Apparently this seems to be a common issue for Aspie women; attracting these sorts. Any girls having similar issues with 'bad' relationships; friendships, or otherwise, may be interested in this book: Aspergirls: Empowering Females With Asperger Syndrome | AspiesCentral.com
 
Last edited:
I want to still be able to post on that forum and I'm worried he might try to gain access to personal information (he doesn't have my real name, Facebook, etc) or stalk me online if I cut contact.

I suspect that's probably your greatest challenge. Being able to continue on the same forum as if nothing had happened. With needy individuals like this it's likely to get messy.

In the most practical sense, I suspect your best bet may depend on whatever mechanisms that forum has of ignoring this person, and to alert their mods about it in the event this person openly violates the forum's terms of service. But there are no guarantees as to whether or not you get the help from them which you may need.

In the event of a worst-case scenario, know your legal rights before you need to: 609.749, 2013 Minnesota Statutes
 
I would avoid this person from now on. He does not sound healthy. And might be dangerous or at least toxic. Cut it before it gets any weirder.

As far as continuing to use that forum, that might be the price you have to pay to avoid the potential danger here. Or, if you're up to it, you might become less interesting, become extremely boring, or continue to chat with him, but just prattle on about your special interest, or some subject chosen for its extreme inanity. Ignore his protests and continue on undeterred. In other words, get him to avoid you and lose all interest. Do not engage him on directly on any real level from now on, though.

Oh, and it's a bummer you have to deal with this sort of crap just because you were being a normal decent human being online. But, that's the internet.
 
To be honest, it makes me feel incredibly uncomfortable and entrapped so I'm trying to figure out the quickest, most efficient way to cut off the "friendship" now that flirty comments have started.
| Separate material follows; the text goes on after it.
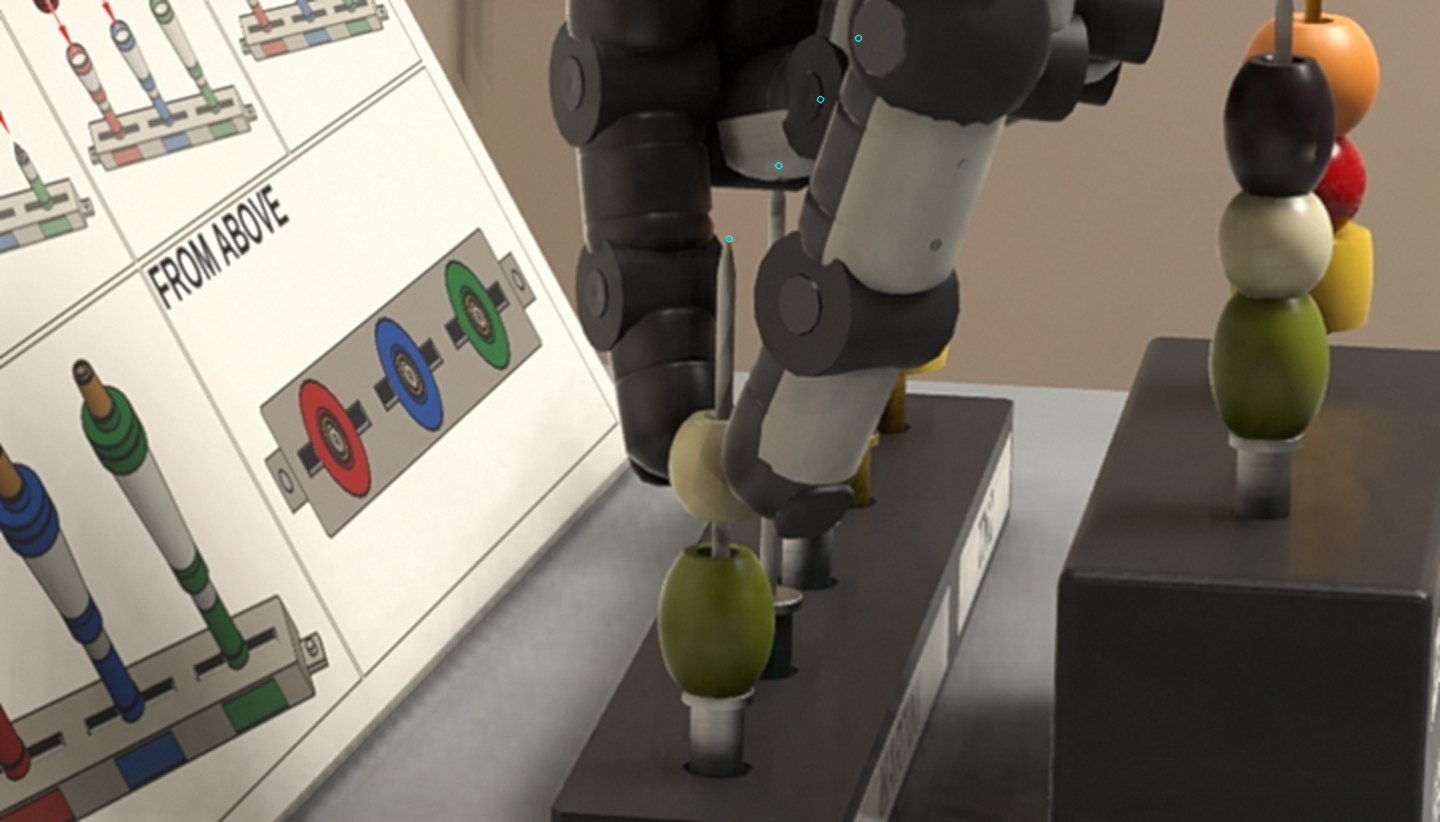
I'm worried about a volatile reaction, though, since I know that intense personalities tend to be intense in more than one area and I don't really trust his intentions/stability. I want to still be able to post on that forum and I'm worried he might try to gain access to personal information (he doesn't have my real name, Facebook, etc) or stalk me online if I cut contact.

Advice? Experiences?
You need to cut him off as soon as possible. If you feel entrapped, that is a huge warning sign. He appears to be trying to isolate you and make you feel worthless without him. He also sounds codependent, and that's bad. To echo what Judge said, if this person begins to harass you for your decision, I would immediately contact forum administrators, as this sort of conduct violates the terms of service for any website.
 
I would not suggest being more boring for the purpose to try to scare someone away. Being fake is generally not a good idea, because people will see right through. It's best to stand firm, and to "nip it in the bud" before it gets real bad.
 
I'm trying to keep an open mind here whether you decide to cut it off or just leave it alone for awhile. With the things you listed, I don't like #1 because I think it is too early for him to really know you (he doesn't even know your name yet). #2 I have done myself since the person I'm talking to wrote it and it's a good way to start a conversation. #3 I don't like. Everything you post is not all about him. I'd like to know what some of the things say that he posts. #4 I can understand some as being Miss Etiquette, whenever I talk to someone I try to give them my full attention - especially with texting and IM. I know with texting if someone I talk to goes and does something else, I'm still sitting there waiting for them to answer. If I'm going to be doing something else for a little bit, I like to tell them that I will be gone for a short period of time so I don't leave them hanging. With your situation, I think I would just tell him the truth - that you feel like things are moving too fast and you need to take a break for awhile. It lets him know that he's doing something wrong (which he may learn from), but in a way that you may feel a little more comfortable still staying on the forum. If he doesn't respect your wishes, then proceed to contact the higher ups.